CBR: How did this project for DC Black Label all come about?
>Stjepan Šeji?: Initially, it started as most of my projects start: with a bunch of character explorations and sketches kind of grasping the idea of the character. Through that, the concept was born and through that concept this story was born with an outline of Harleen Quinzel as sort of a life story; a Greek tragedy in three acts, pretty much. Once I had that figured out, I wrote a basic pitch idea and I asked my editor at the time, Andy Khouri, what was my process for pitching books to DC and he helped me figure out how to do the pitch and, at the final stage of it all, I decided to do the last seven pages of the first issue as a fully sketched out and lettered sample for DC editorial to take a look at. Once they saw that, they pretty much okayed it on the spot.
CBR: Something I've noticed across a lot of your work in Sunstone and Witchblade and here in Harleen is that you focus a lot on romance, especially complicated romance. What is it about that theme that you find interesting?

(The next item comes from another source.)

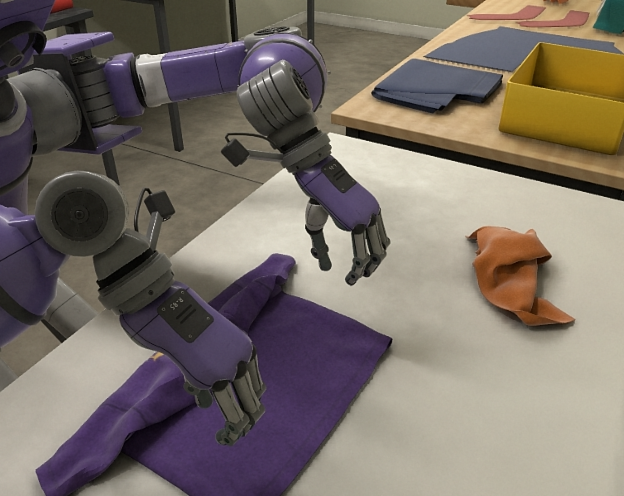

>Complicated romance is interesting to write about. Romance, in general, is an opportunity to depict humanity at its most vulnerable emotional state and the more complicated the romance, the more intense response you can get from your characters; the more intense a story you can write. There's a beauty in writing a romance that's doomed to succeed and there is a different kind of beauty in writing a romance that's doomed to fail.

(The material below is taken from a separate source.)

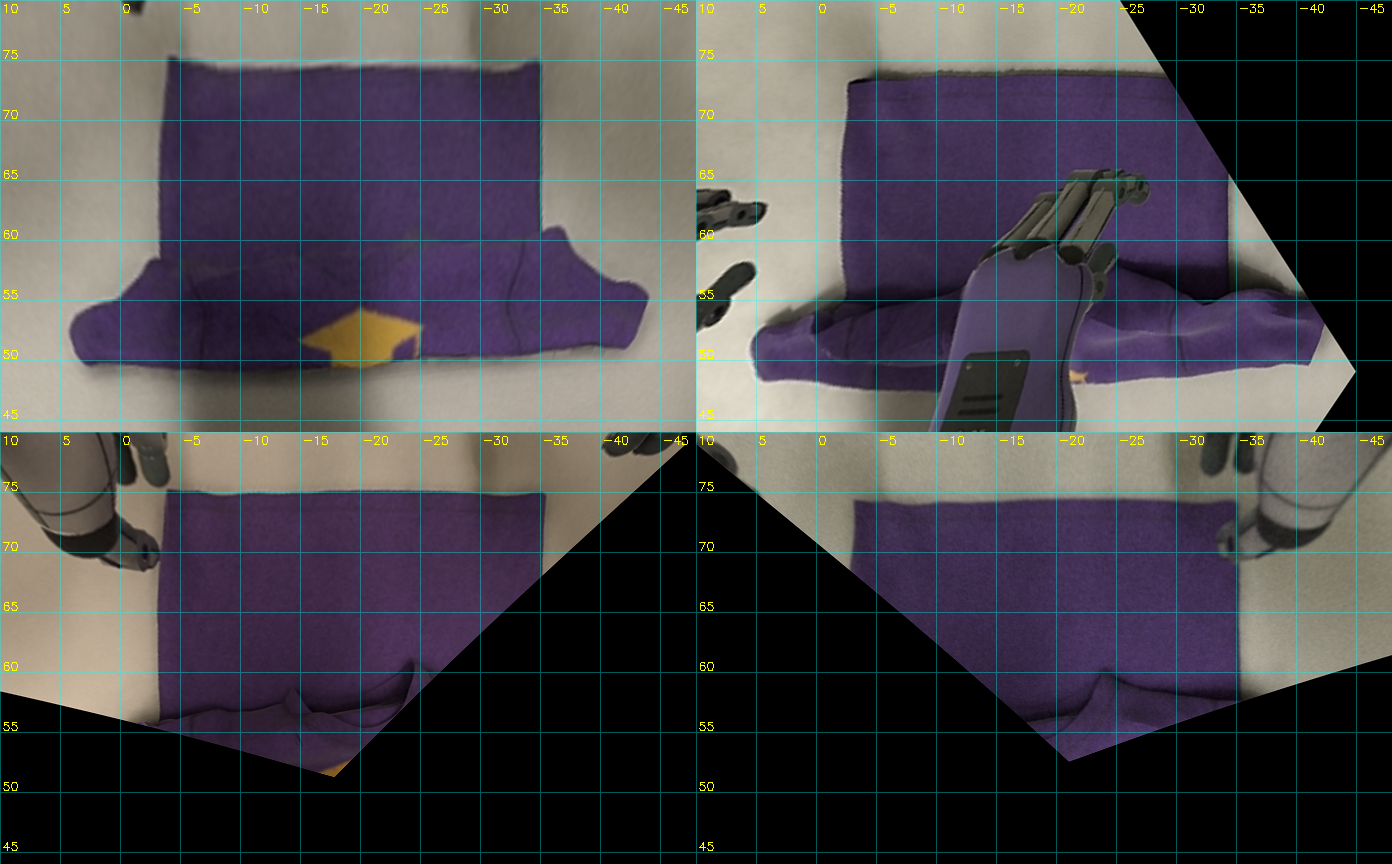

>That's one of the big things in Harleen, you know it's one of those romances that can't work in the end, you know it doesn't work in the work. However, as a writer, you're facing the challenge of convincing the audience through the eyes of the character why they thought it might, why they thought it might succeed, why Harleen Quinzel thought she could help the Joker, why she could cure him, why she could save him.
>And then, as a reader, you get to find out why it doesn't work.